Even the most casual social network user will admit that the Facebook or Twitter experience can be overwhelming -- that merciless stream of status updates and shared content, which sometimes feels less like a stream and more like a deluge, waits for no man, woman, or Web crawler.
Of course, there's good reason to feel that way: Facebookers share 30-billion plus pieces of information each month, and Twitter users output 1 billion tweets weekly. There's a tremendous amount of digital information floating around and few great solutions for filtering it, making sense of it, and consuming it.

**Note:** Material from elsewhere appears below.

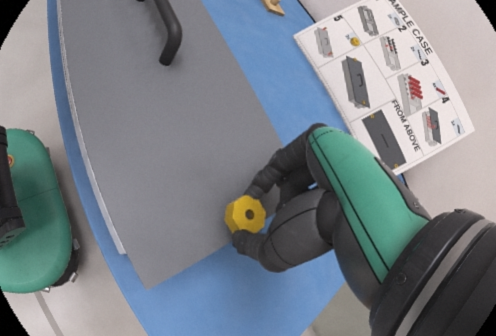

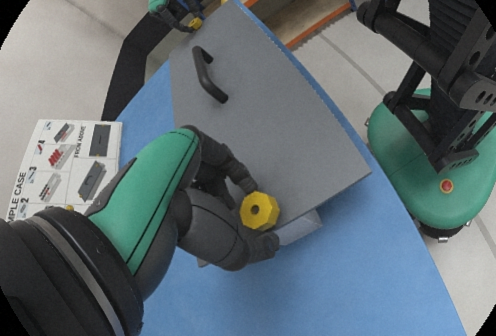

That's changing. Nicholas Negroponte foreshadowed the current state of things back in 1995 with the "Daily Me," a customized news experience, but it's only been over the last 18 months that his idea has manifested itself via mainstream products and services. As social networks quickly become entrenched in our everyday lives and content becomes increasingly consumed on tablets, we're seeing the Daily Me embodied among competitors in a race towards better content curation: Flipboard, Zite, and News.me, maybe the most obvious homage to Negroponte yet.
They all work differently. Unveiled at Fortune's Brainstorm Tech conference last year, Flipboard pulls social network and web content and presents it in magazine-like form; Zite tries to personalize the user experience based on behavior. And News.me meshes attractive design with adaptive technology, and differentiates itself with a paid subscription weekly or monthly model. All of them integrate your social network graphs in some way, and there's a reason for that.
"One of the biggest challenges is how do you make that content more easily discoverable, easily consumable, easily digestible," says Flipboard CEO Mike McCue. "I think social networks are the biggest heuristic we've ever had to achieving the original vision of Nicholas Negroponte's idea -- they act as your personalization heuristics."
That same concept is at the core of the Twitter-focused start-up Sulia. Founded by Jonathan Glick, it's one of the few Twitter-endorsed third-party services. Its mission: filter tweets and Twitter lists to figure out who the most frequently listed and prolific tweeters are on any given topic. Those tweeters in turn become the sources of "Top experts" of different broad channels on Sulia, from Politics & Causes to Arts & Entertainment, and those channels are viewable on Sulia.com proper or via apps like Flipboard.
Though services like Sulia help filter through all the riff-raff, there's a long way to go, something McCue and Glick readily admit. It's a challenge with no clear discernible answer, or at least one they're ready to reveal yet, other than the obvious: make the technology smarter.
"Think of these pieces of information like individual pieces of a quilt," says Glick, who once served as Head of Product Development and Technology for The New York Times Electronic Media Company. "We can do a better job of patching those pieces together into one cohesive, larger work."
Zite already tries to do that, based on factors like click-throughs, how long users linger on stories, and even semantics -- "left-wing" blogger? "Right wing?" -- to increasingly "surface" relevant content to readers. The current level of technology remains promising but flawed. Content could be curated depending on deeper aspects like who you interact with the most on Facebook or Twitter -- colleagues, mentors, close friends and family -- and all without readers having to perform banal tasks like voting stories up or down.
Instead, McCue argues that better content curation should come without what he views as superfluous user input. Whether it's a computer, a tablet or a smartphone, there will always be a user contingent that wants access to all the knobs and buttons to tweak the product and service as much as they like. Yet, the majority or mainstream will arguably want all that stuff tucked away behind-the-scenes.
Developers and curators will and should get smart on this front, but not too smart. Cross the line, and heavily curated content actually becomes negative. As services dig deeper into our social graph, they run the risk of eventually presenting a narrow, homogeneous mix of information that lacks the serendipity that comes from discovering the news for ourselves, as we might when we open the day's newspaper. That's an important element -- not to say it's only the province of old-media to be serendipitous -- if StumbleUpon's 1 billion monthly "stumbles" are any indication. If content becomes so personalized that, say, users only see left-wing- or right-wing-leaning content that reinforces their world-views, that's no good either. There's no room for debate if users simply don't know what the other side is saying.
In other words, there may be a lot of utility in socially curated news apps, but there could also be a point where rather than act as a very smart filter, news aggregators become nothing more than a simple, dumb mirror.